Le plus grand validateur aura M*k ETH. Nous pouvons travailler à rebours : si le plus grand validateur a 2^18=262144 ETH, cela signifie (en gros) M = 1024 et k = 256.
Le montant total de l’ETH promis est de :
Tous les droits et intérêts des 512 principaux validateurs (2^18*1+2^17*2+……+2^10*2^8=2359296)
Plus des paris plus petits issus d’un échantillonnage aléatoire (2^8*(2^9+2^8+2^7…) est approximativement égal à 2^8*2^10=2^18)
Nous avons gagné un total de 2621440 ETH, soit le coût de l’attaque était d’environ 900 000 ETH.
Le principal inconvénient de cette approche est qu’elle introduit un peu plus de complexité dans le protocole pour sélectionner au hasard les validateurs d’une manière qui nous permet de toujours garantir la sécurité du consensus lorsque le comité change.
Son principal avantage est qu’il conserve une forme reconnaissable de staking indépendant, conserve un système unique et permet même de réduire le montant minimum de la mise à des niveaux très bas (par exemple 1 ETH).

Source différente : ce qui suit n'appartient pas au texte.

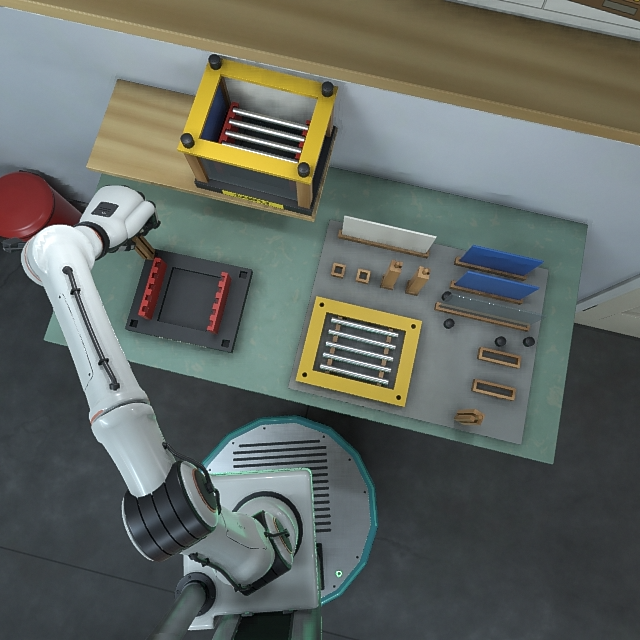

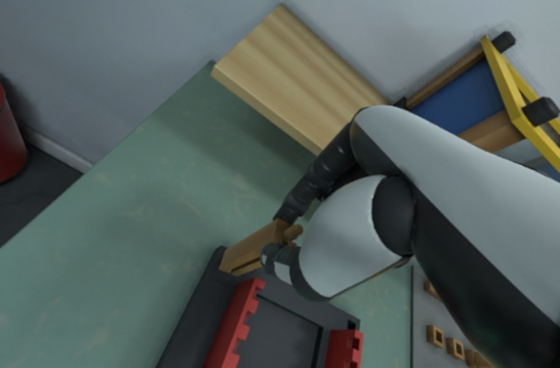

Si nous déterminons que derrière le protocole SSF, nous voulons nous en tenir à 8 192 signatures, ce qui facilitera la vie des responsables de la mise en œuvre technique, ainsi que des constructeurs d’infrastructures de support telles que les clients légers. Il devient plus facile pour quiconque d’exécuter un client de consensus, et les utilisateurs, les passionnés de jalonnement et autres peuvent immédiatement travailler sur cette hypothèse. La charge future du protocole Ethereum n’est plus inconnue : elle pourrait être améliorée à l’avenir via des hard forks, mais seulement si les développeurs sont convaincus que la technologie s’est suffisamment améliorée pour pouvoir gérer plus de signatures par créneau horaire avec la même facilité.

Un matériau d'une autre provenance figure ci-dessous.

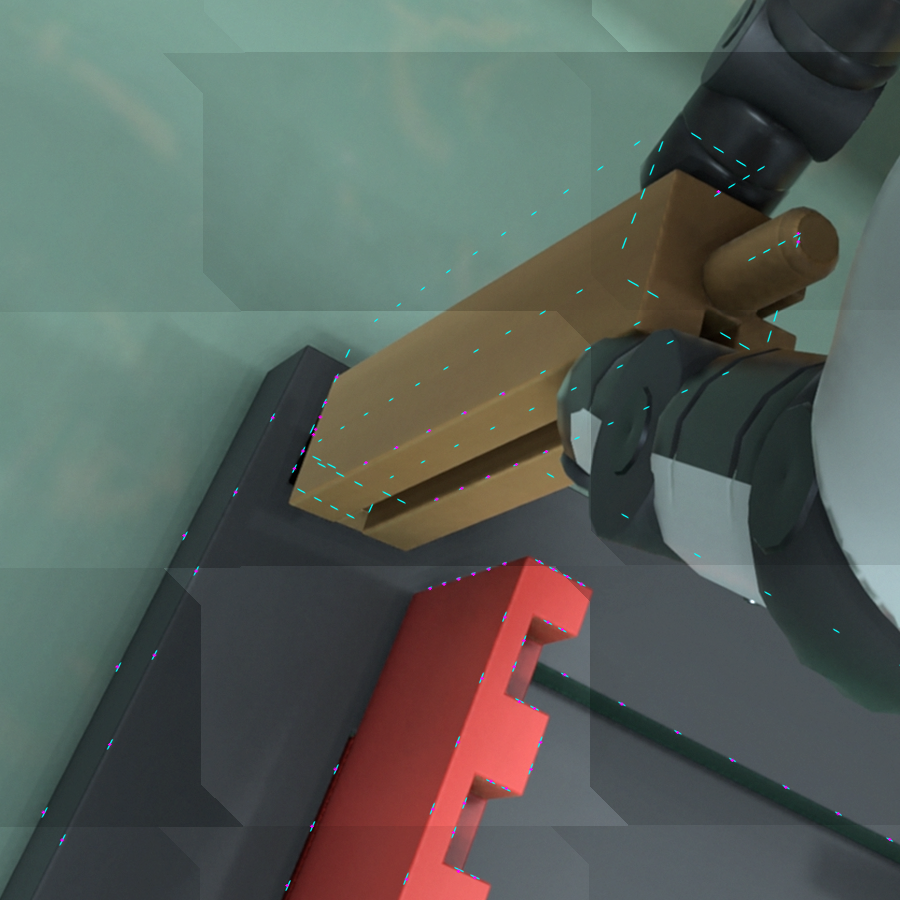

Le reste consistera à décider laquelle des trois approches ci-dessus nous souhaitons adopter, ou peut-être une approche complètement différente. Il s’agira de savoir avec quels compromis nous sommes à l’aise, en particulier comment résoudre les problèmes impliqués, comme le jalonnement de liquidité, qui peuvent probablement être résolus séparément des problèmes techniques qui deviennent désormais plus faciles.